Dáil debates

Tuesday, 2 October 2012

Addiction Services: Motion [Private Members]


8:45 pm

Photo of Alex WhiteAlex White (Dublin South, Labour) | Oireachtas source

Let us take a moment to consider the facts. Alcohol misuse was responsible for at least 88 deaths every month in 2008. It is a contributory factor in half of all suicides and in deliberate self-harm. It is associated with the occupation every night of 2,000 beds in Irish acute hospitals and one quarter of injuries presenting to emergency departments. Alcohol abuse is estimated to be associated with 16% of child abuse cases.
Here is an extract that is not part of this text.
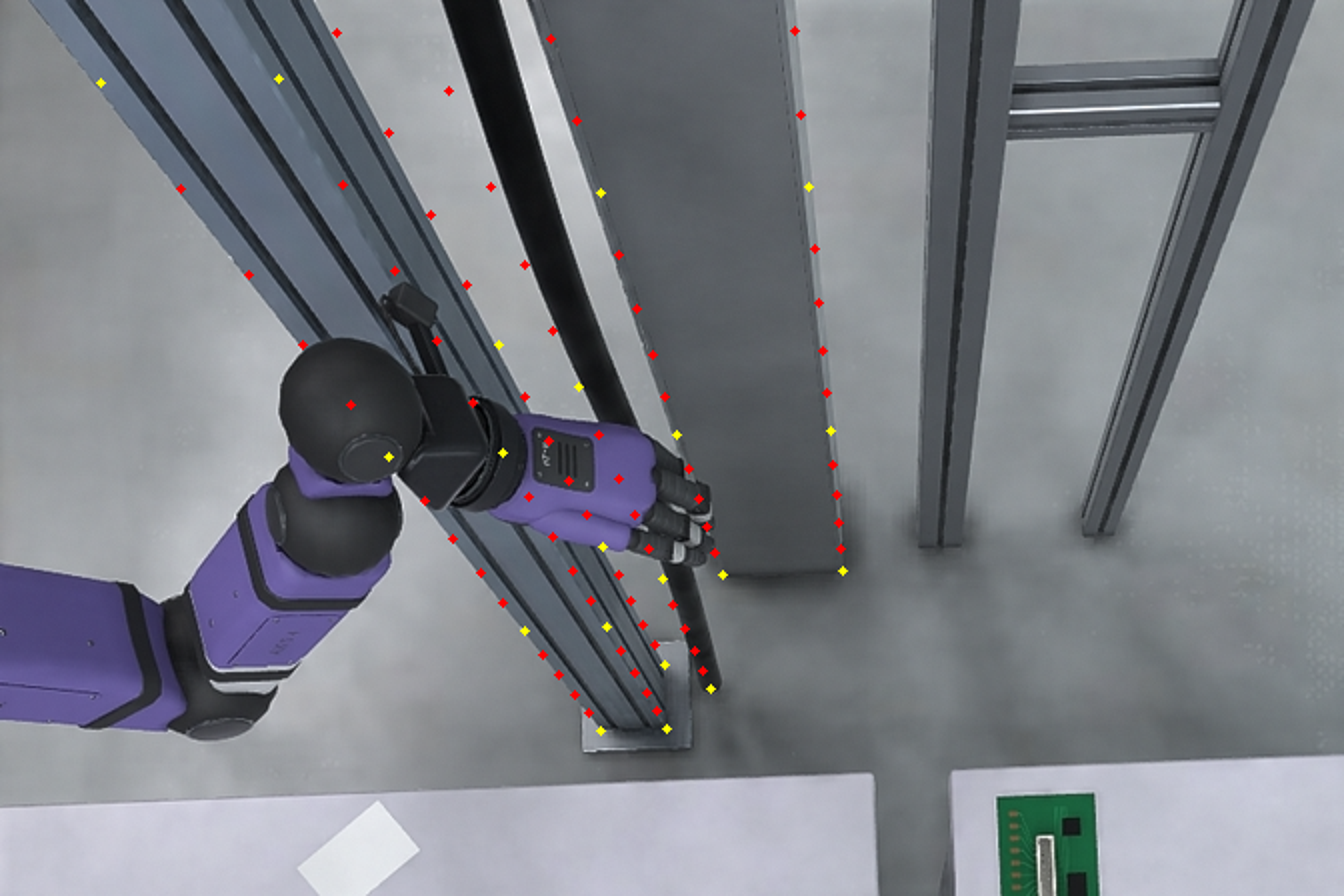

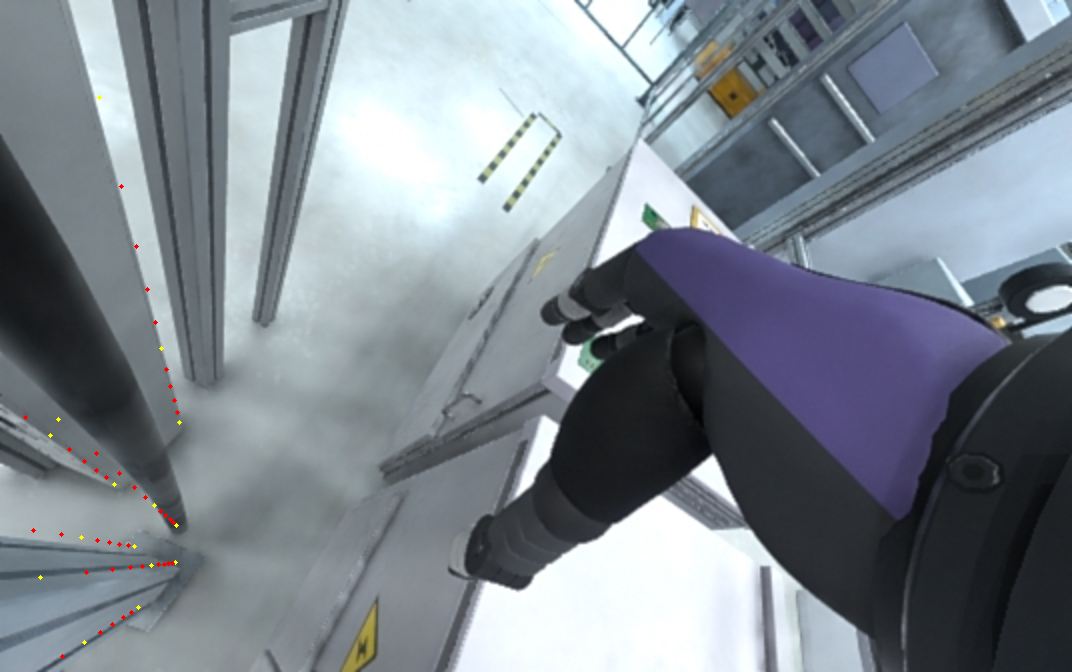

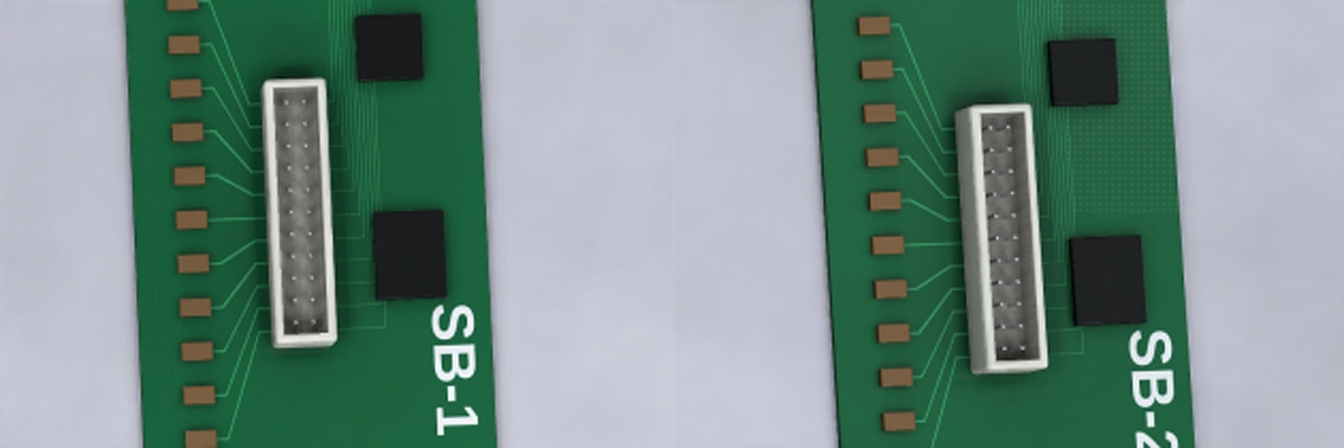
It was a trigger in a third of domestic abuse cases in 2005. In 2007, alcohol related illness cost the health care system €1.2 billion and alcohol related crime cost an estimated €1.19 billion. The cost of lost economic output in 2007 owing to alcohol was estimated to be €427 million. In addition to the terrible human loss and suffering involved, alcohol related road accidents cost an estimated €530 million in 2007.

In addition, a range of disorders known as foetal alcohol spectrum disorders are caused by mothers drinking alcohol in pregnancy.

This state of affairs simply cannot continue. The time has come for us to rethink our relationship with alcohol. Irish people drink in a more dangerous way than people in almost every other country. Irish adults drank 11.9 litres of pure alcohol per capitain 2010. This equates to 482 pints of lager, 125 bottles of wine or 45 bottles of vodka. Ultimately, 1.5 million Irish drinkers drink in a harmful pattern.

It is imperative that as a society we reduce the overall level of alcohol consumed in our society and tackle the problems of alcohol misuse. The report of the national substance misuse strategy steering group was published last February. It made a number of recommendations focusing on the supply, pricing, availability and marketing of alcohol, along with measures for the policy areas of prevention strategies, treatment, rehabilitation, alcohol and substance dependency research and information. For example, it recommended an increase in the price of alcohol so it becomes less affordable, and the introduction of a legislative basis for minimum pricing and a social responsibility levy on the drinks industry.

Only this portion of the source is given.